Her cell phone rang and she dropped the landline and picked up her personal phone. “Skye?”

“Who’s this?”

“Um, it’s uh, Zach Padilla. I, um, am the new, uh, tech with the crime scene unit? Dr. Fielding, he um, he said to call you directly.”

It took Skye a moment to place him. “You’re the kid from Cal Tech I hired last month.”

“Yeah, that’s me.”

“And?”

“And, um, I love my job—thank you so much for the opportunity. I won’t let you down.”

Skye rubbed her temples. “You called me to tell me you love your job?”

“No. Of course not. I, um, called because I traced the storage unit. You asked Dr. Fielding to assign someone. He assigned me.”

She looked at her watch. It wasn’t even eleven in the morning. “That was fast.”

“I hope it’s okay that I called your cell phone.”

“Yes.

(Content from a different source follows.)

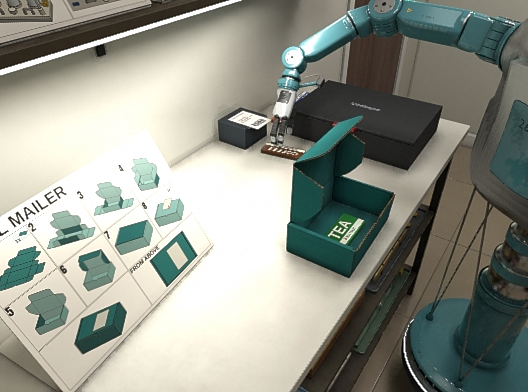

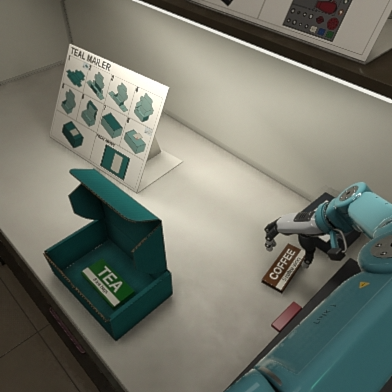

As long as you have information.”

“Oh! Yes, of course I do! Okay, well, the bank’s records were incomplete, but I went to the estate manager and talked my way into accessing the original computer records from the storage facility. It took me a while, but I found out that unit 214 had been rented to Paul and Olivia Hangstrom of Santa Louisa. The address for them was old—Mr. Hangstrom died two years ago and the house was sold. Mrs. Hangstrom died at an assisted care facility a year after that. It appears that the unit was paid through the year, but no one renewed it and the bank tried to contact the Hangstroms but couldn’t, and there was no next of kin on the storage records.”

“I’m assuming they both died of natural causes?”

“Yeah—they were in their eighties.”

“I need their last known address, next of kin, anything you can get me. And their death certificates. Can you do that?”

“Uh, sure. Now?”

She paused. “Yes, now would be good.”

“Okay. I’ll email everything I find.”

“Thanks.” She hung up.

A knock on her door startled her. “Come in,” she called.

Assistant Sheriff Thomas Williams stepped in. He closed the door behind him. “Skye, I’m sorry about that press conference.”

She tried to dismiss it, but found that she couldn’t. “Truxel is trouble.”

“I didn’t know about the press conference until they showed up. I tried to stop it. I don’t want Juan jammed up any more than you do. But the evidence… ”

“I know about the evidence, and I’m going to find Juan and figure out what happened.”

“I just want you to know that if I win, I want you here. You’re a good cop, and while I don’t agree with everything you’ve done or how you’ve done it, that doesn’t change my opinion.”